Тяга к путешествиям оказывается той удой, которой автор вытягивает из своего читателя левиафана Веры.
Три последние главы расставляют точки над i: де Боттон говорит о связи путешествий с искусством и красотой (детям советских семидесятых хорошо известен этот способ говорить о религии), а в финале выполняет неожиданный кульбит. Он рассказывает о книге Ксавье де Местра «Путешествие по моей спальне» (1790) и приходит к выводу, что путешествовать можно, не выходя из комнаты.
Впрочем, вывод этот парадоксален только на первый взгляд: если речь идет о том, что путешествие – способ приблизиться к Богу, то мысль, что Бог всегда рядом, не кажется такой уж неожиданной.
В самом деле: чтобы почувствовать Его близость, необязательно ехать в Израиль.
Разумеется, как всякая хорошая книга, «Искусство путешествий» допускает разные трактовки. Кто-то сочтет, что эта книга – о том, как приблизиться к себе, кто-то – что она о том, как понять свое место и свой масштаб в этом мире. А для кого-то это просто интересная книжка о том, как быть настоящим путешественником…
Кстати, одно из главных достоинств настоящего путешественника по де Боттону – открытость новому и непредвзятость. Вооружившись ими, можно путешествовать не сходя с места – и я обвожу глазами соседей по рейсу Барселона-Москва. Вот две блондинки спят, с трудом втиснув длинные ноги между спинками передних кресел. Вот пухлый отец семейства в шортах и майке дремлет, положив голову на плечо своей измученной миниатюрной жены. Она тоже спит, и только их пятилетний ребенок меланхолически вертит в руках пластмассового солдатика: глаза у малыша слипаются, но он не сдается. Спортсмены в одинаковых тренировочных костюмах галдят в хвосте салона. Все в целом – зрелище не столько величественное, сколько трогательное.

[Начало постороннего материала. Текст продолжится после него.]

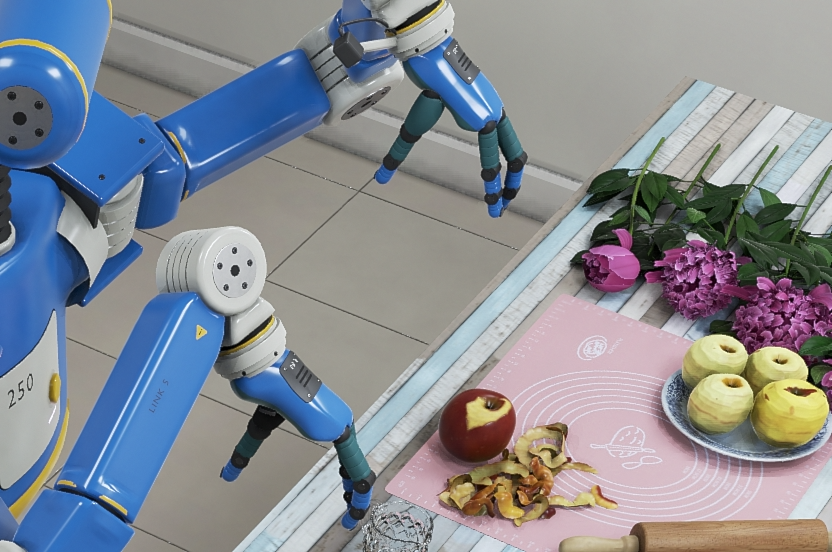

Вероятно, все эти люди – потенциальные читатели журнала «Афиша. Мир». Ожидая в аэропорту отложенный рейс или разыскивая в магазине путеводитель, они могут купить запаянный в пластик комплект: журнал и «Искусство путешествий».
Несколько килобайт назад я спросил – зачем этим людям мудрость книги Алена де Боттона? Настало время подумать, зачем эта мудрость мне. Ведь де Боттон учит непредвзято смотреть на жителей чужих стран, и учиться этому нужно не сходя с места. Поэтому я спрашиваю: откуда в последних абзацах моей рецензии снобистская уверенность в том, что я – чем-то лучше моих попутчиков? Что любовь к мудрости – только для меня? Что я один здесь такой умный, чтобы рассуждать о Гегеле и Канте, делая вид, что понимаю про величественное и возвышенное не хуже де Боттона?

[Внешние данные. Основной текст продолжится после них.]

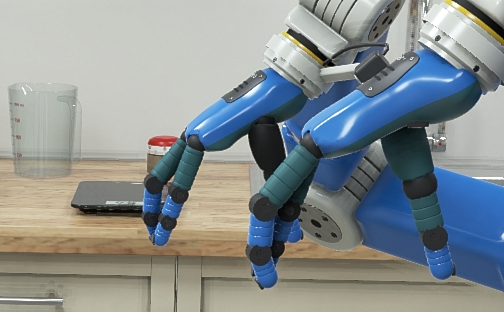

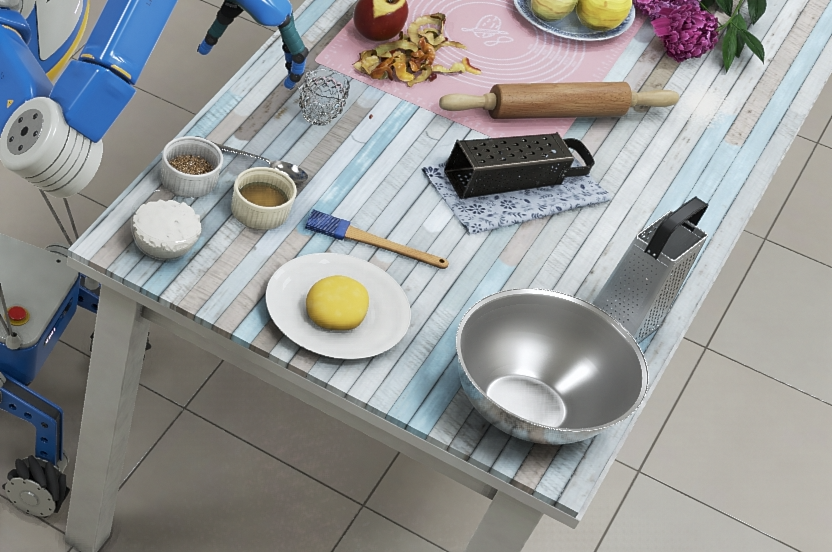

Не надо задирать нос. Перед лицом хорошей книги читатели равны – а Ален де Боттон написал очень хорошую книгу. Читатель, открыв ее, не сможет оторваться – хотя назвать ее «остросюжетной» не поворачивается язык. Она интересная, неожиданная и парадоксальная. Может быть, слово «возвышенная» к ней тоже нельзя применить – но все равно она возвышает и радует.
В самолете или в отеле мы открываем голубенькую книжку, напечатанную на газетной бумаге. Мы узнаем, что в путешествие нас погнала жажда счастья, любопытство, надежда прикоснуться к Богу.
Дочитав книгу и вернувшись после отпуска домой, мы понимаем: как всегда, путешествие, о котором говорит де Боттон, – только метафора нашей жизни.
Жажда счастья, любопытство, надежда ощутить присутствие Божества. Открытость новому и непредвзятость. Это вещи не на две недели в году, а на каждый день. Если мы это поняли – значит, не зря читали де Боттона.
Значит, летний отпуск прошел не зря.